My deadline is fast approaching. It seems these days that editors have no patience. On top of that there is this ever-shrinking deadline problem and the constantly shrinking lead-time to publication issue.
Oh wait, it’s only TSQL Tuesday. But the end of TSQL Tuesday is fast approaching, and I am cutting it close once again.
This month we have been invited to this party by Rick Krueger (blog | twitter), and he wants us to talk about our hacks, kludges and wedgies. We are calling them Rube Goldberg Machines for this month. And a Rube Goldberg could be many different things in the SQL Server world. Heck, it could be many different things in the IT world.
If you are unfamiliar with these types of devices, kludges, widgets, here is a good example from the folks at Mythbusters.
Super villain Monologue
My first inclination was to talk about a solution involving the use of SOAP calls in SSIS to perform batch credit card authorizations and then to do inventory control and process shipment orders. That was a fun project. It was also extremely successful compared to the previous solution. We went from a nightly 12 hour process to finishing in 1-2 hours for twice the orders.

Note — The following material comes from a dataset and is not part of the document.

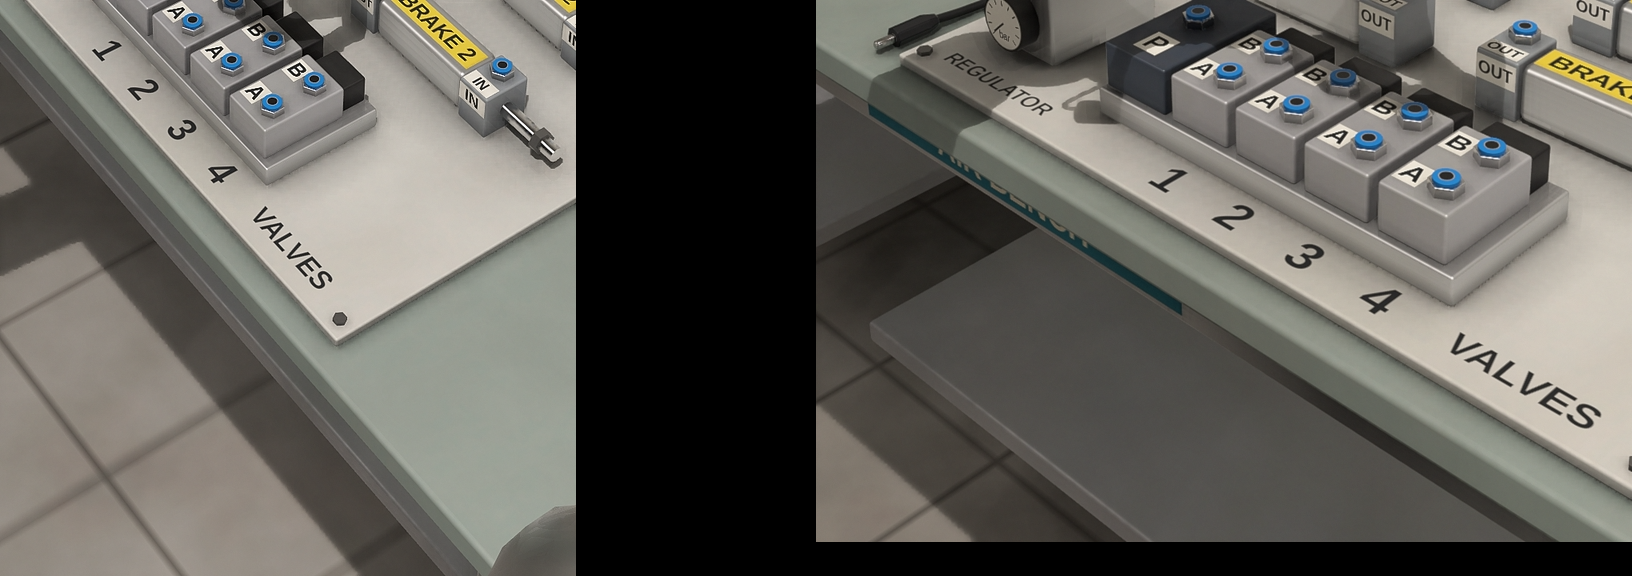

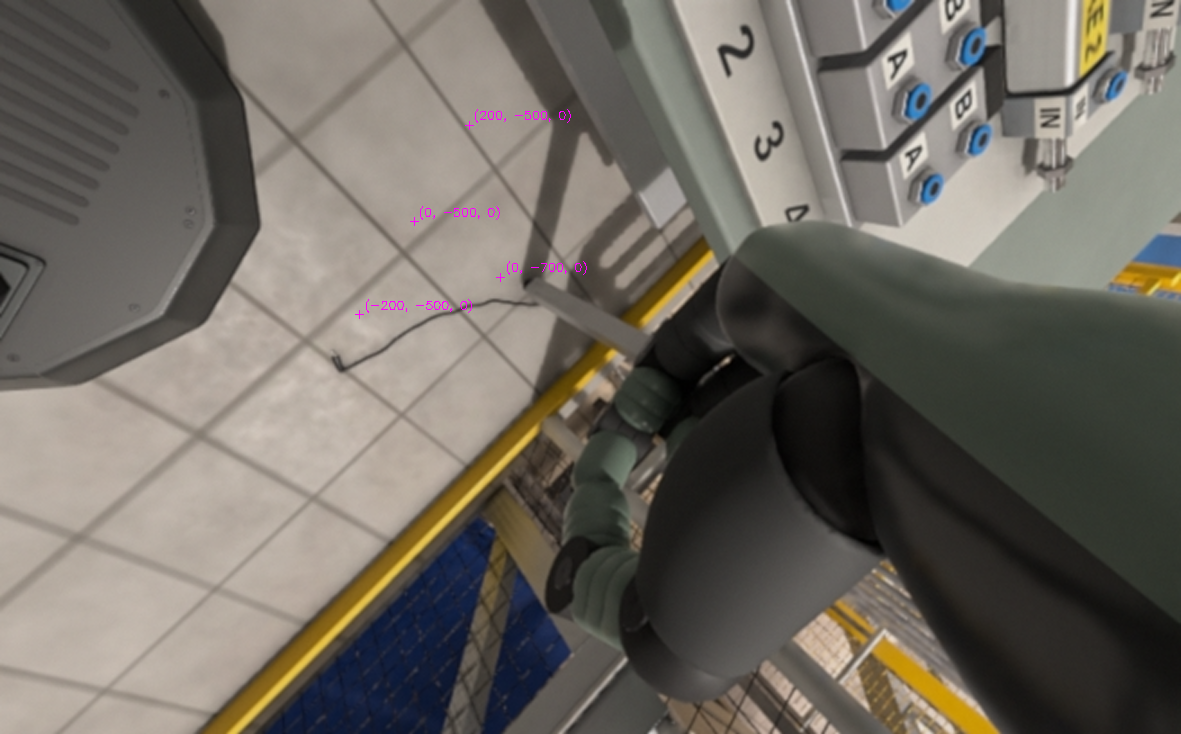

I then thought of a couple of solutions that involved the backup of a database on one server and then to restore the database on another server. Minimal moving parts there as it only involved the backup, restore, and then to re-assign permissions (e.g. prod backup to QA environment, the permissions should probably be different).
And then it hit me. There is a pretty cool solution that involved multiple servers, multiple moving parts, and was somewhat useful.
Imagine having three servers that each perform a different function. In our case, we will call them Server1, Server2, and Server3 – all of them are SQL Server. Server1 is the primary production server. Server2 is a mirror of Server1. And Server3 is the DR server that is a secondary in logshipping.
Due to policy or previously established procedure, mirroring is stopped (maybe the deployment requires massive data changes and it causes issues with latency to the mirror. Maybe the network link between servers is broken and you want to prevent excessive log growth – it’s up to you to find the excuse). You already have a process for re-establishing mirroring and logshipping (yeah that got stopped too), but you want a 1-click approach.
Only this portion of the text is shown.